- Born: May 14, 1919 Pennsylvania, U.S.
- Died: June 13, 2002 (aged 83) Macon, Georgia, U.S.
- Scientific career
- Fields: Meteorology

= John Hope (meteorologist) =

American meteorologist, hurricane specialist for The Weather Channel (1919-2002)

John Raymond Hope (May 14, 1919 – June 13, 2002) was an American meteorologist who specialized in hurricane forecasting and was an on-air personality on The Weather Channel.

==Life history==
Born in Pennsylvania, Hope served as a flight navigator in the United States Army Air Forces during World War II. After returning to civilian life, Hope earned a degree in meteorology from the University of Illinois. In 2002, he died from complications of open heart surgery.

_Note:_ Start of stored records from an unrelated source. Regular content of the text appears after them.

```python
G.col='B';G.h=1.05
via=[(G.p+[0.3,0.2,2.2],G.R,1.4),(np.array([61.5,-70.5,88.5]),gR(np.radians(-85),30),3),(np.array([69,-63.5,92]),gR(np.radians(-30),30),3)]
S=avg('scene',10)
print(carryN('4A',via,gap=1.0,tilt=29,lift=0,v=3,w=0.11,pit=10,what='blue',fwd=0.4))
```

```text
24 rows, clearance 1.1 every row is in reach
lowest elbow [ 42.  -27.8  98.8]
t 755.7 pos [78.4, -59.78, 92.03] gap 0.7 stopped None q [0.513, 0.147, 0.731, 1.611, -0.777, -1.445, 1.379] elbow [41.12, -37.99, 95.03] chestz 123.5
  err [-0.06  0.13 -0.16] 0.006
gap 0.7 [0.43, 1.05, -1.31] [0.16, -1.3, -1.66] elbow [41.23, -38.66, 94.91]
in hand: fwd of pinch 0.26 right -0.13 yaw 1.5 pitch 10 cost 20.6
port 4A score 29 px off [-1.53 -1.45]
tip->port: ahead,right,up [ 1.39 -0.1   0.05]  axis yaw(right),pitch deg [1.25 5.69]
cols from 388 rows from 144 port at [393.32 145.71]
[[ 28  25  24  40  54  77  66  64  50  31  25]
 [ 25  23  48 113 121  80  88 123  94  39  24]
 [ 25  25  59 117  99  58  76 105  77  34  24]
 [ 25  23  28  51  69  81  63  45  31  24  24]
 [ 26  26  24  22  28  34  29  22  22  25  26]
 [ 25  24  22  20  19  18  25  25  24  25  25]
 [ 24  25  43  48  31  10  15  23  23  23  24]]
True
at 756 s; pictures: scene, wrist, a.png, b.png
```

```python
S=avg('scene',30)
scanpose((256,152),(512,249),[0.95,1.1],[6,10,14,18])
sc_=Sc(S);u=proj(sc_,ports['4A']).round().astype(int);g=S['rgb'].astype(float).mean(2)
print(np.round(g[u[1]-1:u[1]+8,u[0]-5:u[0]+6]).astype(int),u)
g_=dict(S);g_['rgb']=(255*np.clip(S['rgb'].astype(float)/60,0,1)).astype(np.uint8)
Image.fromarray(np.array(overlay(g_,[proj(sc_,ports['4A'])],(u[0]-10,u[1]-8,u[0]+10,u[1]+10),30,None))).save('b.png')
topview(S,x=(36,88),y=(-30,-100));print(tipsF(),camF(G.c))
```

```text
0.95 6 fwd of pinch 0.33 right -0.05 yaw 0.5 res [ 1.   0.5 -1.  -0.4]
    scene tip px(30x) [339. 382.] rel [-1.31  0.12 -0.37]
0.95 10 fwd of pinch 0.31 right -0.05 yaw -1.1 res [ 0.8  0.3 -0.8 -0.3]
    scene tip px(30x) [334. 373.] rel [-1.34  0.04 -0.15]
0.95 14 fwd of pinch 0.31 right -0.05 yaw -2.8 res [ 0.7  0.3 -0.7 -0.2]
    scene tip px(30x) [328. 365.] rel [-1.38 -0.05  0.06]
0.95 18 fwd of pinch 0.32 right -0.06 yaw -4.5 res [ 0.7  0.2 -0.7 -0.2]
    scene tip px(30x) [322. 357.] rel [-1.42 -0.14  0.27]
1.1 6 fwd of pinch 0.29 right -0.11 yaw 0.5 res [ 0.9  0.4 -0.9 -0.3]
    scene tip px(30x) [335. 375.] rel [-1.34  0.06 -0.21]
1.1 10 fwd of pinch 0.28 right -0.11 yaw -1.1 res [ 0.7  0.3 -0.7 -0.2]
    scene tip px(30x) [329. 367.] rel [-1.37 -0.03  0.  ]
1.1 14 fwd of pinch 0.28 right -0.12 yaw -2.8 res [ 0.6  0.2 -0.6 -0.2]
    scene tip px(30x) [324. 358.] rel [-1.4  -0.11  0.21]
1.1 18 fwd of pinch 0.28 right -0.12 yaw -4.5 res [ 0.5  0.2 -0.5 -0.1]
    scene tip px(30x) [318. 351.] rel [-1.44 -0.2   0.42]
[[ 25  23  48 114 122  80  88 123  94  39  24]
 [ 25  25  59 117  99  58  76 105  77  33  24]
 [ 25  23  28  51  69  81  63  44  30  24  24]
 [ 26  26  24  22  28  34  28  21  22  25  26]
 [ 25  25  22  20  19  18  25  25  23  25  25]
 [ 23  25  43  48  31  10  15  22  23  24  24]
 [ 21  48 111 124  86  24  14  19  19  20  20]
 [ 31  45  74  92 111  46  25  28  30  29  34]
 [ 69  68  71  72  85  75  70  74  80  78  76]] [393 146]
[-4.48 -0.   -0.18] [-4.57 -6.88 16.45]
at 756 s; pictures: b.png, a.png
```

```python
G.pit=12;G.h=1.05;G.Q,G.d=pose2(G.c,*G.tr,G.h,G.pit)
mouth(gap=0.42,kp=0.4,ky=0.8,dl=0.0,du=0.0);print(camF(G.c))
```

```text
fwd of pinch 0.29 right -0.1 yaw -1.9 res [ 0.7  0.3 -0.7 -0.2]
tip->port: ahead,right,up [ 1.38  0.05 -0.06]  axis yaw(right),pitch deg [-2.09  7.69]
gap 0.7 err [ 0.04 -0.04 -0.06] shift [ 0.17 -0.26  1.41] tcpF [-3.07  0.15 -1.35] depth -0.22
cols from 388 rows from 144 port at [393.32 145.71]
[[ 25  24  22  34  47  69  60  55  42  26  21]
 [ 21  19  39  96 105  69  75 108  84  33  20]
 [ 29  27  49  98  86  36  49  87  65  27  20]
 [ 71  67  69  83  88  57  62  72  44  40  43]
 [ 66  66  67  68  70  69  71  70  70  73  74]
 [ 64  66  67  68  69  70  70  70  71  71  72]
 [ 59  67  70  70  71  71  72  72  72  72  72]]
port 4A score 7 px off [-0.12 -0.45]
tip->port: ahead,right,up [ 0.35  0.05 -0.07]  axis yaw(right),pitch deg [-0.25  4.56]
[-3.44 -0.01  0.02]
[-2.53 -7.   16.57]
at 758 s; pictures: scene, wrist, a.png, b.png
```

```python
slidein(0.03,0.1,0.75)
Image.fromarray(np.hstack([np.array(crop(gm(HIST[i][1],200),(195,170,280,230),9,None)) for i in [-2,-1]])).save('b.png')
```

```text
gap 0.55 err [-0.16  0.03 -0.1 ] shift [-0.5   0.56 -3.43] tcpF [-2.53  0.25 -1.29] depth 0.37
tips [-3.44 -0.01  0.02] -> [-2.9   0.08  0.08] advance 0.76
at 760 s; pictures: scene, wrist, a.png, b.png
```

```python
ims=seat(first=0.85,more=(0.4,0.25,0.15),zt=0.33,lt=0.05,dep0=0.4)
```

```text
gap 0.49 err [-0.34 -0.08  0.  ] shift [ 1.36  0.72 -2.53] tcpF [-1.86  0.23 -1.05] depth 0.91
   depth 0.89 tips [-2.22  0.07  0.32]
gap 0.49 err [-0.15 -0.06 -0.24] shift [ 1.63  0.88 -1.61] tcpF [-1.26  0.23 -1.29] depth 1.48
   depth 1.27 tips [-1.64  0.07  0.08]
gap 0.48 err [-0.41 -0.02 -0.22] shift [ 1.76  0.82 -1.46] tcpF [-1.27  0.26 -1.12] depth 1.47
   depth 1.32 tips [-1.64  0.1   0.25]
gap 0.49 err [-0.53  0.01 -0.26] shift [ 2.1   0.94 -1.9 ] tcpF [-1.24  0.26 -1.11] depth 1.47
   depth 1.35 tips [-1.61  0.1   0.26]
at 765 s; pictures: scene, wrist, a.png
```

==National Weather Service==
Hope worked as a forecaster with the National Weather Service in Memphis, Tennessee, for thirteen years. When astronaut John Glenn made his famous spaceflight in 1962, Hope served on the mission's meteorological team. In 1968, Hope began working for the National Hurricane Center in Miami, Florida. While at the center, Hope began receiving recognition for his technical achievements in hurricane forecasting. During this time, he developed a theorem commonly known as the John Hope Rule. It consists of two sub-theorems. One, that if a system is not a bona fide tropical storm before crossing the Windward Islands, or the Lesser Antilles, it will not survive the trek across the Eastern Caribbean Sea. If the wave is still present, formation in the Western Caribbean is possible. The second portion is, that if the structure of a wave or storm is good, never discount it or write it off.

==The Weather Channel==
After retiring from thirty two years with the National Weather Service, John Hope joined The Weather Channel when it was created in 1982. With his calm on-air demeanor, Hope became quickly recognized as The Weather Channel's in-house hurricane expert. In 1989 when Hurricane Hugo struck South Carolina, Hope spent several hours on the air warning the channel's viewers of the approaching hurricane's danger. Some credit Hope with saving lives during the storm due to his tireless on-air efforts. He would continue to appear on-air for the channel's Tropical Updates until his death, by which time full-time duties had passed to Steve Lyons. Hope was interred at Riverside Cemetery in Macon, Georgia.

== Source of Camille name on hurricane naming list ==
Hope's daughter, Camille, graduated from high school in 1969. Although "Carol" was assigned to the 1969 list of names, there was concern over reusing the retired name, as papers continued to be published about its 1954 incarnation. Dr. Banner Miller was impressed with Camille Hope's high school project, which involved hurricane research, and asked her father to add her name to the list of potential hurricane names that year. They had no way of knowing that the storm named after Hope's daughter — Camille — would become one of the most powerful and destructive hurricanes to ever hit the United States when it slammed into Mississippi as a Category 5 hurricane. Camille Hope is married to former U.S. Representative Jim Marshall of Georgia.